Lessons learned from dad
I’m a lucky girl who gets to wish her dad a 95th birthday in person on June 20. Dad, or Russell Wyatt as he is known to others, is a great example of a self-made success story. He works hard, has integrity, a sense of humor and is generous, among other fine traits. You never know what memories may surface nor what lessons parents impart in living their everyday lives. Kids do pay attention and understand more than a parent might imagine.
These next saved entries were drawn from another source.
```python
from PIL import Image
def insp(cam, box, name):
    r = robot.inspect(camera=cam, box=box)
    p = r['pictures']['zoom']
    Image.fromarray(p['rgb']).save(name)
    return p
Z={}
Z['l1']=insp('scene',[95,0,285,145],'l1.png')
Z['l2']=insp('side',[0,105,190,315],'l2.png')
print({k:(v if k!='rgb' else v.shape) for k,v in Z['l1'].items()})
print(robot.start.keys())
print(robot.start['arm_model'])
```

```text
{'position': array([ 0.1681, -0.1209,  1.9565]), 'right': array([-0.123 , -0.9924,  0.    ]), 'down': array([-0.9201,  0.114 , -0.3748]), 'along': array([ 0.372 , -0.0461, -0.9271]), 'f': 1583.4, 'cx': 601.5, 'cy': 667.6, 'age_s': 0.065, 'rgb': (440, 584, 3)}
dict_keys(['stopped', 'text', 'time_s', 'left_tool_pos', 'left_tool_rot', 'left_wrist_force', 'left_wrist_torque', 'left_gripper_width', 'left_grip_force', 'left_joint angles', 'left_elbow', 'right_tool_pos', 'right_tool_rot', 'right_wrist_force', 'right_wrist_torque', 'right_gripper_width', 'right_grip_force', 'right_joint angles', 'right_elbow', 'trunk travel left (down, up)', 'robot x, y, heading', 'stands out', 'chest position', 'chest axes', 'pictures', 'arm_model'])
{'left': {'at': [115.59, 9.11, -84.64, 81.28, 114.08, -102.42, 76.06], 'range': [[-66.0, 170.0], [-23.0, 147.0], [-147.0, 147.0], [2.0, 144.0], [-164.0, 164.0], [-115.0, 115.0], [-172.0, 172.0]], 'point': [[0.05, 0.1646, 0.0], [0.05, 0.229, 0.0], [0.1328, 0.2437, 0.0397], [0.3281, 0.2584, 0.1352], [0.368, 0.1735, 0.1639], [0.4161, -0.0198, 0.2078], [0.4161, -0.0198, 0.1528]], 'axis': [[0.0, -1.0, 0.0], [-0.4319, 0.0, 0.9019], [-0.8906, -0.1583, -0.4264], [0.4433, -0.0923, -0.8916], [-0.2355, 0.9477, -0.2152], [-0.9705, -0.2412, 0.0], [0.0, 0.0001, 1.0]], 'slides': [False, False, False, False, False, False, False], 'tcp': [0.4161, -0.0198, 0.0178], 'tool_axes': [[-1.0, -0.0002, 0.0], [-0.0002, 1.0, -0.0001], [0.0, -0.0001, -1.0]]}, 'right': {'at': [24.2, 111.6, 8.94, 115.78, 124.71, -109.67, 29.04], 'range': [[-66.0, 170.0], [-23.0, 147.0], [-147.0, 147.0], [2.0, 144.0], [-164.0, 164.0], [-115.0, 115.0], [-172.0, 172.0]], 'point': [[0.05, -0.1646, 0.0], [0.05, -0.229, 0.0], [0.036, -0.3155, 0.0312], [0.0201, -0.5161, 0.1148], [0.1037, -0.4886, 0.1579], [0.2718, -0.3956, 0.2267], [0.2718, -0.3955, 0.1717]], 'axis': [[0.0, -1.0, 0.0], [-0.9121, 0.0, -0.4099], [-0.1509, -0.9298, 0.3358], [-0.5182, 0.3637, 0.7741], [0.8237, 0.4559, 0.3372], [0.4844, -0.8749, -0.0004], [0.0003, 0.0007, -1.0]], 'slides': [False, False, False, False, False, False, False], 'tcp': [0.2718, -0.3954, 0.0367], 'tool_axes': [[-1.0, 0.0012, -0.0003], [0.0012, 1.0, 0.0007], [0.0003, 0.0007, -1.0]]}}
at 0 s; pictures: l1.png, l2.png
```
My first memory of “working” with Dad is when I was 4 years old. He would load square bales of alfalfa hay on the back of his pickup and take me along to feed the cows. Once in the pasture, he stood in the back of the pickup while I “drove.” He threw one bale out at a time and bucked it as he dropped it so the binder twine would break and the bale broke into sections. Dad put the pickup into low gear so it moved slowly. My job was to steer and gently keep turning the steering wheel. Farm kids begin to learn work ethic as they are shown early that they are a part of the farm or ranch operation. This trait follows them through life, whether they are working in agriculture or not.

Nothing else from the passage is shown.